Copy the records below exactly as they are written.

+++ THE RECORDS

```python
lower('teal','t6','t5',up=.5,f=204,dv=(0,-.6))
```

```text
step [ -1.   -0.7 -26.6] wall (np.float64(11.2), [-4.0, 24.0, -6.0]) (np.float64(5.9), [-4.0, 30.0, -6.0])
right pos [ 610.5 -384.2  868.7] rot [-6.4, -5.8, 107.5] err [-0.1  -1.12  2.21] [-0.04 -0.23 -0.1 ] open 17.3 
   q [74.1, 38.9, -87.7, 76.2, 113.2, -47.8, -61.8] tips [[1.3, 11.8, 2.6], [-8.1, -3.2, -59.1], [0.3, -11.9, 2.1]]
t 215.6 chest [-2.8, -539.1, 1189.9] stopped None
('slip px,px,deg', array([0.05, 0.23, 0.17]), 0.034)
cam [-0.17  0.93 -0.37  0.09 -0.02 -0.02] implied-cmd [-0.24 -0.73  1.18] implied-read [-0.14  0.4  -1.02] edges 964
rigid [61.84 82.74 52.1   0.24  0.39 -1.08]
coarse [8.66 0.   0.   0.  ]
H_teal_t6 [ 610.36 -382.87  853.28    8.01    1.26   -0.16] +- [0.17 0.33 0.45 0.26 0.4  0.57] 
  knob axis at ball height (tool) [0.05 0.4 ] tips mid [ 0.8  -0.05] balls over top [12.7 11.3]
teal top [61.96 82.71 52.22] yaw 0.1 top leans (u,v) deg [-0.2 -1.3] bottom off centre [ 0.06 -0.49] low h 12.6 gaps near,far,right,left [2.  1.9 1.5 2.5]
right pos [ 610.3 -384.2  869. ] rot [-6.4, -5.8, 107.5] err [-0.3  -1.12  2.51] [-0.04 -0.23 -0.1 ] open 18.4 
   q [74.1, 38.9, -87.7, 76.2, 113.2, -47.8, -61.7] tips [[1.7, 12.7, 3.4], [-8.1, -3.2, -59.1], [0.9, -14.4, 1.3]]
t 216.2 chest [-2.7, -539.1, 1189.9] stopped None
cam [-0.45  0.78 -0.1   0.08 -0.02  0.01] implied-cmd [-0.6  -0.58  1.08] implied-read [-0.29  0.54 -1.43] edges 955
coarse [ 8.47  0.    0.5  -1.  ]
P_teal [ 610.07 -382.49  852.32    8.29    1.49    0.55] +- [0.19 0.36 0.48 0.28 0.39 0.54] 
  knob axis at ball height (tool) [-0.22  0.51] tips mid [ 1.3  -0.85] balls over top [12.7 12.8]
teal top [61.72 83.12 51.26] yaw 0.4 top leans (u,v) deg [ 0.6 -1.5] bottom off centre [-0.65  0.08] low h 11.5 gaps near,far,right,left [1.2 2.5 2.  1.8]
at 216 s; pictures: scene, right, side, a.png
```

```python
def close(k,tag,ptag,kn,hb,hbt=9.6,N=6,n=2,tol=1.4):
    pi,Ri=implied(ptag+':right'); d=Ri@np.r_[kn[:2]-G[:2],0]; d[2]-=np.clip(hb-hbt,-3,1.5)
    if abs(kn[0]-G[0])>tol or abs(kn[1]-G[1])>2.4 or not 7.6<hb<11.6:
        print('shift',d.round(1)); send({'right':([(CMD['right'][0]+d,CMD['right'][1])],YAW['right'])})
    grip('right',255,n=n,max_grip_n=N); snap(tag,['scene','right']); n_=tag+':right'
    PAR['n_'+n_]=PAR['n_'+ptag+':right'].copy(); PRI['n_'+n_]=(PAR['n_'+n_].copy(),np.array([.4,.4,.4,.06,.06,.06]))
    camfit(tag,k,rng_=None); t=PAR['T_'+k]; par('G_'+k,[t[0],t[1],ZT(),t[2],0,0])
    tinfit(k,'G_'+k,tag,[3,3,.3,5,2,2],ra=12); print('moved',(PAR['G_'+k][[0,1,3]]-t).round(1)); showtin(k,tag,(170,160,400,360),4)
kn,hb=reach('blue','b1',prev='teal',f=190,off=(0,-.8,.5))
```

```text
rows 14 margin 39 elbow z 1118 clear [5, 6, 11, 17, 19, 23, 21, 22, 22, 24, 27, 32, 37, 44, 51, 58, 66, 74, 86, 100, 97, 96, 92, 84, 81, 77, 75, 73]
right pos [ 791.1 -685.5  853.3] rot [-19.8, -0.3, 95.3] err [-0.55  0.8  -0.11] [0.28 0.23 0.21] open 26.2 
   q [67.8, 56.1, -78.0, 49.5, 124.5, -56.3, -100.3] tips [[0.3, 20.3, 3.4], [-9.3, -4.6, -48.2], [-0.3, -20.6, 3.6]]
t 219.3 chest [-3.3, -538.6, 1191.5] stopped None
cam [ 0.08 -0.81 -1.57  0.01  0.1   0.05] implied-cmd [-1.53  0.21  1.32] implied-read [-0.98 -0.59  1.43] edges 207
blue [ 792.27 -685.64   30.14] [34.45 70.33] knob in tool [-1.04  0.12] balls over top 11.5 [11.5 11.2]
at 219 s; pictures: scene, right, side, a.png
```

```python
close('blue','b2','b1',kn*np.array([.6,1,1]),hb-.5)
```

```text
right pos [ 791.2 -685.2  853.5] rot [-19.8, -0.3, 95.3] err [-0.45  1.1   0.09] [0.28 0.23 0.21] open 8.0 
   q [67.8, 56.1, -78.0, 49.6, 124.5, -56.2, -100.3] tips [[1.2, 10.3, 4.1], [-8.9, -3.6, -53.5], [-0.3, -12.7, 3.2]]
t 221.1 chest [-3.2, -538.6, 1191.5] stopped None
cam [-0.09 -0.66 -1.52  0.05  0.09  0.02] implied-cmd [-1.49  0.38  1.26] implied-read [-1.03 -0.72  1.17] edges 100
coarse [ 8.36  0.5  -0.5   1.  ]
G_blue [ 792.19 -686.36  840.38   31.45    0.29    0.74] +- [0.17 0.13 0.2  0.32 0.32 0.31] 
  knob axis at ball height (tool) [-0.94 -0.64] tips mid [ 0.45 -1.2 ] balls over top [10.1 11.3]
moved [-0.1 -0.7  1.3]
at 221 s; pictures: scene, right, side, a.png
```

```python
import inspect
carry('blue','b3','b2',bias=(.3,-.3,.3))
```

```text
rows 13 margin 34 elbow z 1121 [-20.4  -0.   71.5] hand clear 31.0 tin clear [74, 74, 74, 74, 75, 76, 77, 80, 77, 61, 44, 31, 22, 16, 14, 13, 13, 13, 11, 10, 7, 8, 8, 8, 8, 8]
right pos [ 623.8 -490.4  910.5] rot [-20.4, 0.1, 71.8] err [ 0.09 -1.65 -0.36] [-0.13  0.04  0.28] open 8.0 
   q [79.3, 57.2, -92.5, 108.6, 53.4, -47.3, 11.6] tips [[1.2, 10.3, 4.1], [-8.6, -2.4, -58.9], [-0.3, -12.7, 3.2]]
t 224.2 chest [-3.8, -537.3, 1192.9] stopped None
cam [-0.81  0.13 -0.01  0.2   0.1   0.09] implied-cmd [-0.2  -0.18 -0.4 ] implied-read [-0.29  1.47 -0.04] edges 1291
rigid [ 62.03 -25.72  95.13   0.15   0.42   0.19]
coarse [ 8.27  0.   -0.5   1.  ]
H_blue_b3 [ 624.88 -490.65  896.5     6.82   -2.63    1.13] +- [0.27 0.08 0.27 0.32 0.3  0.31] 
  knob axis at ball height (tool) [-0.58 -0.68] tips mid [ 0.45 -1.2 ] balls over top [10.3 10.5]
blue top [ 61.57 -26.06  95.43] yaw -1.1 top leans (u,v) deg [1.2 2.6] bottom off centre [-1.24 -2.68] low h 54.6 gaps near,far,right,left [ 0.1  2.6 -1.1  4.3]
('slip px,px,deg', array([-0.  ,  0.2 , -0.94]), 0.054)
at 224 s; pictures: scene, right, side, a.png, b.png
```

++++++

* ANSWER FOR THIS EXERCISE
```python
lower('teal','t6','t5',up=.5,f=204,dv=(0,-.6))
```

```text
step [ -1.   -0.7 -26.6] wall (np.float64(11.2), [-4.0, 24.0, -6.0]) (np.float64(5.9), [-4.0, 30.0, -6.0])
right pos [ 610.5 -384.2  868.7] rot [-6.4, -5.8, 107.5] err [-0.1  -1.12  2.21] [-0.04 -0.23 -0.1 ] open 17.3 
   q [74.1, 38.9, -87.7, 76.2, 113.2, -47.8, -61.8] tips [[1.3, 11.8, 2.6], [-8.1, -3.2, -59.1], [0.3, -11.9, 2.1]]
t 215.6 chest [-2.8, -539.1, 1189.9] stopped None
('slip px,px,deg', array([0.05, 0.23, 0.17]), 0.034)
cam [-0.17  0.93 -0.37  0.09 -0.02 -0.02] implied-cmd [-0.24 -0.73  1.18] implied-read [-0.14  0.4  -1.02] edges 964
rigid [61.84 82.74 52.1   0.24  0.39 -1.08]
coarse [8.66 0.   0.   0.  ]
H_teal_t6 [ 610.36 -382.87  853.28    8.01    1.26   -0.16] +- [0.17 0.33 0.45 0.26 0.4  0.57] 
  knob axis at ball height (tool) [0.05 0.4 ] tips mid [ 0.8  -0.05] balls over top [12.7 11.3]
teal top [61.96 82.71 52.22] yaw 0.1 top leans (u,v) deg [-0.2 -1.3] bottom off centre [ 0.06 -0.49] low h 12.6 gaps near,far,right,left [2.  1.9 1.5 2.5]
right pos [ 610.3 -384.2  869. ] rot [-6.4, -5.8, 107.5] err [-0.3  -1.12  2.51] [-0.04 -0.23 -0.1 ] open 18.4 
   q [74.1, 38.9, -87.7, 76.2, 113.2, -47.8, -61.7] tips [[1.7, 12.7, 3.4], [-8.1, -3.2, -59.1], [0.9, -14.4, 1.3]]
t 216.2 chest [-2.7, -539.1, 1189.9] stopped None
cam [-0.45  0.78 -0.1   0.08 -0.02  0.01] implied-cmd [-0.6  -0.58  1.08] implied-read [-0.29  0.54 -1.43] edges 955
coarse [ 8.47  0.    0.5  -1.  ]
P_teal [ 610.07 -382.49  852.32    8.29    1.49    0.55] +- [0.19 0.36 0.48 0.28 0.39 0.54] 
  knob axis at ball height (tool) [-0.22  0.51] tips mid [ 1.3  -0.85] balls over top [12.7 12.8]
teal top [61.72 83.12 51.26] yaw 0.4 top leans (u,v) deg [ 0.6 -1.5] bottom off centre [-0.65  0.08] low h 11.5 gaps near,far,right,left [1.2 2.5 2.  1.8]
at 216 s; pictures: scene, right, side, a.png
```

```python
def close(k,tag,ptag,kn,hb,hbt=9.6,N=6,n=2,tol=1.4):
    pi,Ri=implied(ptag+':right'); d=Ri@np.r_[kn[:2]-G[:2],0]; d[2]-=np.clip(hb-hbt,-3,1.5)
    if abs(kn[0]-G[0])>tol or abs(kn[1]-G[1])>2.4 or not 7.6<hb<11.6:
        print('shift',d.round(1)); send({'right':([(CMD['right'][0]+d,CMD['right'][1])],YAW['right'])})
    grip('right',255,n=n,max_grip_n=N); snap(tag,['scene','right']); n_=tag+':right'
    PAR['n_'+n_]=PAR['n_'+ptag+':right'].copy(); PRI['n_'+n_]=(PAR['n_'+n_].copy(),np.array([.4,.4,.4,.06,.06,.06]))
    camfit(tag,k,rng_=None); t=PAR['T_'+k]; par('G_'+k,[t[0],t[1],ZT(),t[2],0,0])
    tinfit(k,'G_'+k,tag,[3,3,.3,5,2,2],ra=12); print('moved',(PAR['G_'+k][[0,1,3]]-t).round(1)); showtin(k,tag,(170,160,400,360),4)
kn,hb=reach('blue','b1',prev='teal',f=190,off=(0,-.8,.5))
```

```text
rows 14 margin 39 elbow z 1118 clear [5, 6, 11, 17, 19, 23, 21, 22, 22, 24, 27, 32, 37, 44, 51, 58, 66, 74, 86, 100, 97, 96, 92, 84, 81, 77, 75, 73]
right pos [ 791.1 -685.5  853.3] rot [-19.8, -0.3, 95.3] err [-0.55  0.8  -0.11] [0.28 0.23 0.21] open 26.2 
   q [67.8, 56.1, -78.0, 49.5, 124.5, -56.3, -100.3] tips [[0.3, 20.3, 3.4], [-9.3, -4.6, -48.2], [-0.3, -20.6, 3.6]]
t 219.3 chest [-3.3, -538.6, 1191.5] stopped None
cam [ 0.08 -0.81 -1.57  0.01  0.1   0.05] implied-cmd [-1.53  0.21  1.32] implied-read [-0.98 -0.59  1.43] edges 207
blue [ 792.27 -685.64   30.14] [34.45 70.33] knob in tool [-1.04  0.12] balls over top 11.5 [11.5 11.2]
at 219 s; pictures: scene, right, side, a.png
```

```python
close('blue','b2','b1',kn*np.array([.6,1,1]),hb-.5)
```

```text
right pos [ 791.2 -685.2  853.5] rot [-19.8, -0.3, 95.3] err [-0.45  1.1   0.09] [0.28 0.23 0.21] open 8.0 
   q [67.8, 56.1, -78.0, 49.6, 124.5, -56.2, -100.3] tips [[1.2, 10.3, 4.1], [-8.9, -3.6, -53.5], [-0.3, -12.7, 3.2]]
t 221.1 chest [-3.2, -538.6, 1191.5] stopped None
cam [-0.09 -0.66 -1.52  0.05  0.09  0.02] implied-cmd [-1.49  0.38  1.26] implied-read [-1.03 -0.72  1.17] edges 100
coarse [ 8.36  0.5  -0.5   1.  ]
G_blue [ 792.19 -686.36  840.38   31.45    0.29    0.74] +- [0.17 0.13 0.2  0.32 0.32 0.31] 
  knob axis at ball height (tool) [-0.94 -0.64] tips mid [ 0.45 -1.2 ] balls over top [10.1 11.3]
moved [-0.1 -0.7  1.3]
at 221 s; pictures: scene, right, side, a.png
```

```python
import inspect
carry('blue','b3','b2',bias=(.3,-.3,.3))
```

```text
rows 13 margin 34 elbow z 1121 [-20.4  -0.   71.5] hand clear 31.0 tin clear [74, 74, 74, 74, 75, 76, 77, 80, 77, 61, 44, 31, 22, 16, 14, 13, 13, 13, 11, 10, 7, 8, 8, 8, 8, 8]
right pos [ 623.8 -490.4  910.5] rot [-20.4, 0.1, 71.8] err [ 0.09 -1.65 -0.36] [-0.13  0.04  0.28] open 8.0 
   q [79.3, 57.2, -92.5, 108.6, 53.4, -47.3, 11.6] tips [[1.2, 10.3, 4.1], [-8.6, -2.4, -58.9], [-0.3, -12.7, 3.2]]
t 224.2 chest [-3.8, -537.3, 1192.9] stopped None
cam [-0.81  0.13 -0.01  0.2   0.1   0.09] implied-cmd [-0.2  -0.18 -0.4 ] implied-read [-0.29  1.47 -0.04] edges 1291
rigid [ 62.03 -25.72  95.13   0.15   0.42   0.19]
coarse [ 8.27  0.   -0.5   1.  ]
H_blue_b3 [ 624.88 -490.65  896.5     6.82   -2.63    1.13] +- [0.27 0.08 0.27 0.32 0.3  0.31] 
  knob axis at ball height (tool) [-0.58 -0.68] tips mid [ 0.45 -1.2 ] balls over top [10.3 10.5]
blue top [ 61.57 -26.06  95.43] yaw -1.1 top leans (u,v) deg [1.2 2.6] bottom off centre [-1.24 -2.68] low h 54.6 gaps near,far,right,left [ 0.1  2.6 -1.1  4.3]
('slip px,px,deg', array([-0.  ,  0.2 , -0.94]), 0.054)
at 224 s; pictures: scene, right, side, a.png, b.png
```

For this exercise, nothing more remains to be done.